Но он оказался не прав.
ГЛАВА 19
События на «Авроре» начались неожиданно.
Утром с корабля на берег, в американский госпиталь отправляли часть раненых. Матросы растроганно прощались с товарищами, покидавшими корабль: кто знает, сколько пробудут они на берегу и что их там ждет?
Степа Голубь и Епифан Листовский ни на минуту не отходили от носилок, на которых лежал Ефим Нетес.
— Как же это тебя угораздило? — в который раз печально спрашивал Голубь. — И рана вроде была пустячная, а поди ж ты, экая неприятность!..
Нетес улыбался через силу, но улыбка получалась жалкая, растерянная.
— Да, брат, нехорошо вышло, — соглашался он. Нетес и сам не думал, что все обернется так скверно. Царапина — его в бою зацепило осколком — была и впрямь самая что ни есть ерундовая, и он считал, что через неделю-другую все заживет. А вот — не затягивается, проклятая, — и теперь доктор говорит — надо на берег, в госпиталь, иначе заражение крови, а с этим шутить нельзя. — Вы уж тут обо мне не забывайте, — глаза Нетеса становятся грустными. — Будет возможность, наведывайтесь в госпиталь…
— А ты как бы думал! — Листовский ободряюще улыбается. — Слыханное ли дело, чтобы матрос матроса в беде бросил? — Чтобы хоть как-нибудь отвлечь Нетеса от грустных мыслей, он шутит: — На сестриц там поменьше заглядывайся. А то и моргнуть не успеешь — окрутят, а тогда пиши — пропало. Был матрос — и нет его.
Вскоре носилки с Нетесом были переправлены на берег. Отправили на берег и остальных раненых.
— Вот и осталось нас из всей артели только двое — ты да я, — грустно сказал Голубь, оборачиваясь к Листовскому.

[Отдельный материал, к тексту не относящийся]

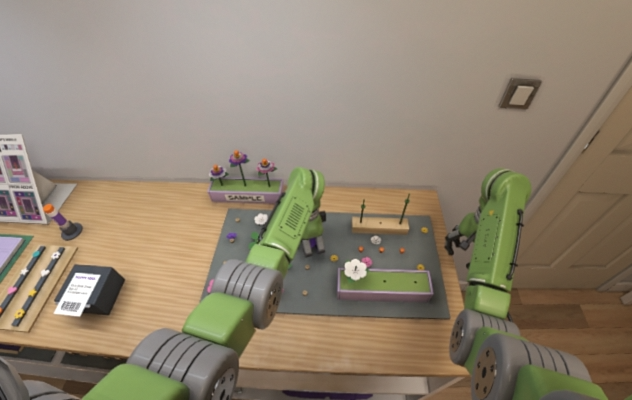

— Ну, это ты брось, — возразил Листовский. — Нас тут еще гляди сколько!.. Помнишь, как Евдоким говорил: главное — найти к сердцу матроса подходящий ключик, а там оно раскроется — только успевай сей в нем правду. Вон ведь какая силища!
И широким взмахом руки он обвел палубу, на которой толпились матросы.
— А что это нынче все какие-то… странные, — удивился Голубь. — Праздник — не праздник, а на кого ни глянь, все радуются, шумят…
— Здрасте! — Листовский изумленно поглядел на Голубя. — Да ты что, Степушка, с луны свалился? Почту с берега привезти должны. Вот все и ждут.
— Почту? — обрадовался Голубь. — Нет, правда?
— Ей-богу!
Почти в ту же минуту кто-то из моряков возбужденно воскликнул:
— Шлюпка идет!
К «Авроре» подходила шлюпка, в которой восседал на банке писарь Коротеев. Вид у него был такой гордый и солидный, что матросы дружно расхохотались.
— Везешь? — враз выкрикнуло несколько нетерпеливых голосов. — Есть или нет?